Am Valentinstag erfreut sich das Versenden von virtuellen Liebesgrüßen per elektronischer Postkarten (E-Cards), Bildschirmschonern und Witz-Mails steigender Beliebtheit. Die Bereitschaft, vermeintliche Liebes-E-Mails auch von unbekannten Sendern zu öffnen und sich damit möglicherweise sogar über Sicherheitsrichtlinien hinweg zu setzen, steigt insbesondere an diesem Tag der Verliebten.

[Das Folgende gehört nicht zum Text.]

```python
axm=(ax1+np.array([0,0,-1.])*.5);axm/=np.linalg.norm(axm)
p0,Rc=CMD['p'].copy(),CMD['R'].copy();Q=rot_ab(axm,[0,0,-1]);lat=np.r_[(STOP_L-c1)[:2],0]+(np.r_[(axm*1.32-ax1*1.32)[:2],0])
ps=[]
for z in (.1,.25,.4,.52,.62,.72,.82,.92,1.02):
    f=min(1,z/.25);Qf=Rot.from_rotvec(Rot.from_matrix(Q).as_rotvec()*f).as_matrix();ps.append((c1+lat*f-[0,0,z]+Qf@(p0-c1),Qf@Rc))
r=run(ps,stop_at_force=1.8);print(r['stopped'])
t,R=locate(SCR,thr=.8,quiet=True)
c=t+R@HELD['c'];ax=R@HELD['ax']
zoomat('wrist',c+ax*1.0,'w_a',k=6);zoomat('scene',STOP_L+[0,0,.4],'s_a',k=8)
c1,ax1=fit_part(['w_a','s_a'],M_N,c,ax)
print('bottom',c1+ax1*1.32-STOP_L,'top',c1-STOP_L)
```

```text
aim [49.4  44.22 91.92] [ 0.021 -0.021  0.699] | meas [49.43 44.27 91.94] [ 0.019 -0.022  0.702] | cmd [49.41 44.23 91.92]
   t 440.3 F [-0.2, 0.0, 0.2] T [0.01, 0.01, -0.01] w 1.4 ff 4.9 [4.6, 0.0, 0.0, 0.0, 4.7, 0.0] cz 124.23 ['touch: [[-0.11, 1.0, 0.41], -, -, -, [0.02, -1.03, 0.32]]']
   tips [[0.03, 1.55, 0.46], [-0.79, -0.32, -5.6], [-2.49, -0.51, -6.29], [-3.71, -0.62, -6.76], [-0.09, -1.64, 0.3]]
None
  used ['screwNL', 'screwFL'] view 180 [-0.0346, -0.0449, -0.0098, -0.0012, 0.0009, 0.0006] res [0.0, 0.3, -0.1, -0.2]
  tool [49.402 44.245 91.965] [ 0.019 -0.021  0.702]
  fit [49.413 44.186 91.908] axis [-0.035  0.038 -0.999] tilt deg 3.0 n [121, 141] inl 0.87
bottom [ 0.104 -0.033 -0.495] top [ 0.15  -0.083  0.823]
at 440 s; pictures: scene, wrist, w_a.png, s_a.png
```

Dies bietet die perfekte Angriffsfläche für Viren-Programmierer, Spammer und Hacker. Durch die Taktik des „Social Engineering“ nutzen sie gerade an diesem Tag die emotional aufgeladene Stimmung vor allem hilfsbereiter oder einsamer Menschen aus, um Produktivitätsverluste und Probleme in der IT-Infrastruktur zu verursachen.
Nicht selten mit durchschlagendem Erfolg. Viren wie „Kournikova’ und „I Love You“ sind klassische Beispiele dafür, wie elektronische Schädlinge sich durch Ausnutzen menschlicher Schwächen rasant verbreiten lassen. Hat der Empfänger die E-Mail erst einmal geöffnet, kann der Virus ungehindert sein Werk vollbringen.

Clearswift rät daher allen E-Mail-Empfängern, sehr vorsichtig mit Nachrichten von Fremden umzugehen und diese im Zweifel nicht zu öffnen.

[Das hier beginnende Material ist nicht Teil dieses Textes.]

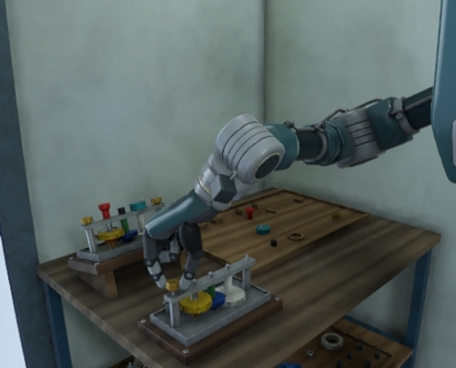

Unternehmen sollten nicht nur kontinuierlich ihre Virendatenbanken und E-Mail-Richtlinien aktualisieren, sondern auch sicherstellen, dass die IT-Abteilungen das zunehmende Spam-Problem proaktiv bekämpfen. Nach Angaben von Gartner beträgt der Anteil von Spam am gesamten Mail-Aufkommen in Unternehmen bereits 34 Prozent. Neben einer Beeinträchtigung der Produktivität sorgt Spam häufig auch für Netzwerküberlastungen oder enthält sogar einen bösartigen Programmcode, der Dateien beschädigen und Computer blockieren kann. Darüber hinaus kann nur eine einzige pornografische Spam-Mail einen enormen Schaden anrichten. Dann nämlich, wenn sie etwa an Kunden oder Partner außerhalb des Unternehmens weitergeleitet wird, oder einem Mitarbeiter zugestellt wird, der sich dadurch persönlich angegriffen fühlt. In Prozessen, die wegen sexueller Belästigung angestrengt werden, erhalten die Kläger mitunter Schmerzensgelder in beträchtlicher Höhe zugesprochen.

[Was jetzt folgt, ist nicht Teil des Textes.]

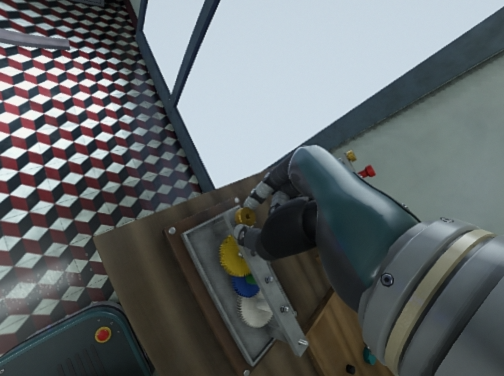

Die folgende Fünf-Punkte-Checkliste ist ein kurzer und einfacher Leitfaden zur Bekämpfung von Spam durch die IT-Abteilung:

1) Blockieren von Spam-Angreifern
a. Nutzen Sie die Schwarzen Listen spezieller Service-Anbieter, denen man aktuelle Informationen über auffällig gewordene Spam-Server und bekannte Spam-Versender entnehmen kann.

b. Die Systemverwalter sollten auch intern für die Blockierung von Servern und IP-Adressen sorgen, von denen das Unternehmen schon einmal Spam erhalten hat.


2) Überprüfen der Absenderadresse
a. Überprüfen Sie, ob eingegangene E-Mails von Domains mit gültigen Namen verschickt wurden.

b. Überprüfen Sie, ob der Absender Nachrichten empfangen kann. Ein Spam-Versender wird in der Regel keine funktionierende Absenderadresse benutzen, damit er keine Antwort-Mails empfangen kann.


3) Erkennen vom Spam anhand typischer Merkmale
a. Weisen Sie Nachrichten mit einer übermäßig großen Zahl von Empfängern im Adressfeld zurück; dies ist eines der typischen Merkmale von Spam.

b. Setzen Sie ein Content-Analyseverfahren ein, um E-Mails herauszufiltern, die typische Spam-Themen wie Tipps zum Abnehmen oder Kreditangebote enthalten.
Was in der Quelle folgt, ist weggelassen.